The evidence here indicated that defendant lured his victims to his residence by telling Gillard that he had another motorcycle for him. Defendant instructed Gillard to come alone. Defendant had been angry with Gillard for failing to pay him in full for his last motorcycle deal and had made threats against Gillard while in jail. Defendant’s killing of Gillard appeared to be motivated by revenge for Gillard’s failure to pay, which prevented defendant from being able to make bail during his incarceration. Moreover, defendant was convicted of both murders on the basis of premeditation and deliberation. “The finding of premeditation and deliberation indicates a more coldblooded and calculated crime.” State v. Watts, 357 N.C. 366, 380, 584 S.E.2d 740, 750 (2003) (citations and internal quotation’marks omitted), cert. denied, 541 U.S. 944 (2004). We can conclude that defendant’s sentences are proportionate.

CONCLUSION

Defendant has made-other assignments of error, but has not provided any argument or supporting authority for these assignments in his brief. Consequently, we consider those assignments of error abandoned, and they are dismissed. See N.C. R. App. P. 28(b)(6); Raines, 362 N.C. at 26, 653 S.E.2d at 142 (citation omitted).
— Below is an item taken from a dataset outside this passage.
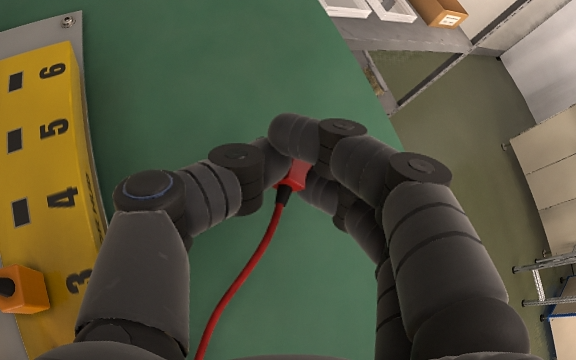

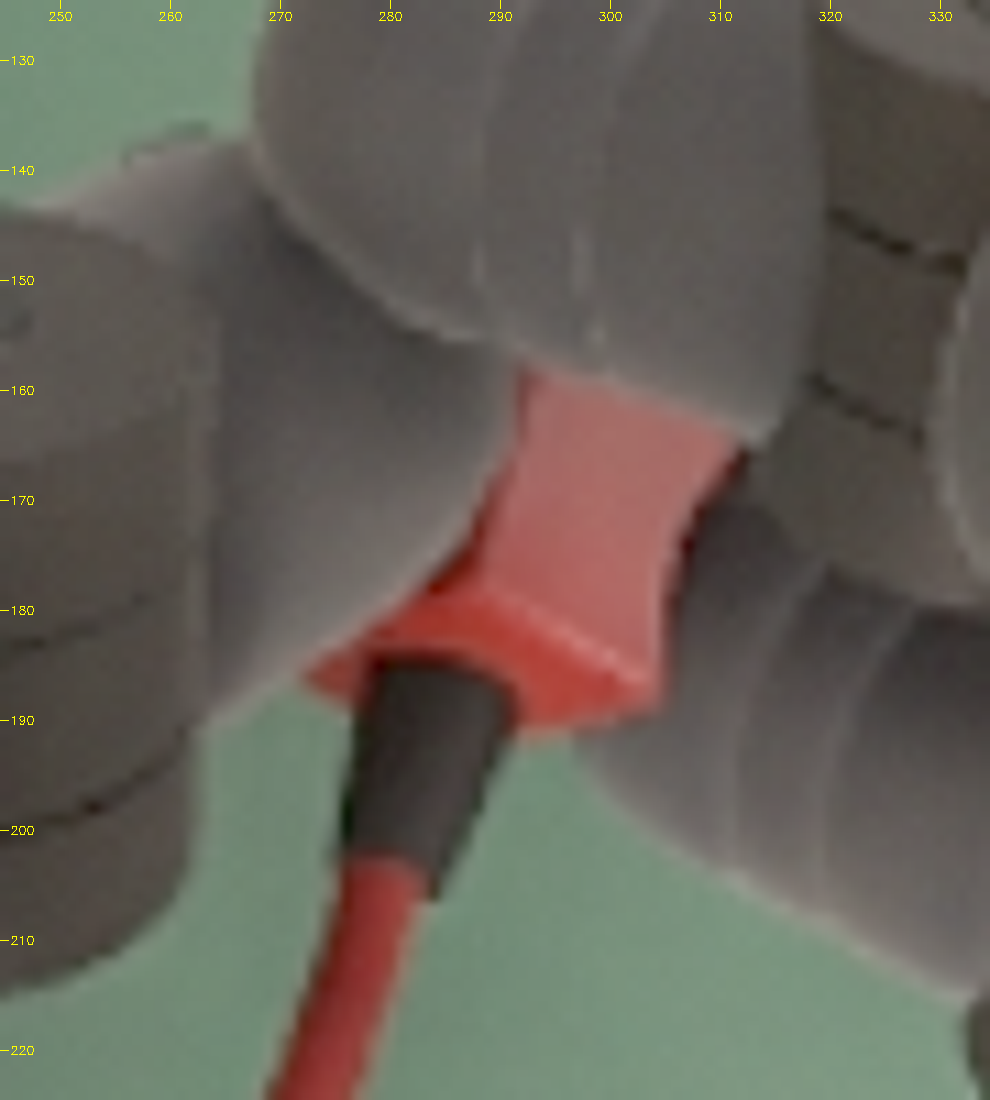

We conclude defendant received a fair trial and sentencing proceeding, and we find no error in his convictions or sentences. Moreover, we conclude that defendant’s sentences of death are not disproportionate and should remain undisturbed.

*715NO ERROR.

Justice TIMMONS-GOODSON took no part in the consideration or decision of this case.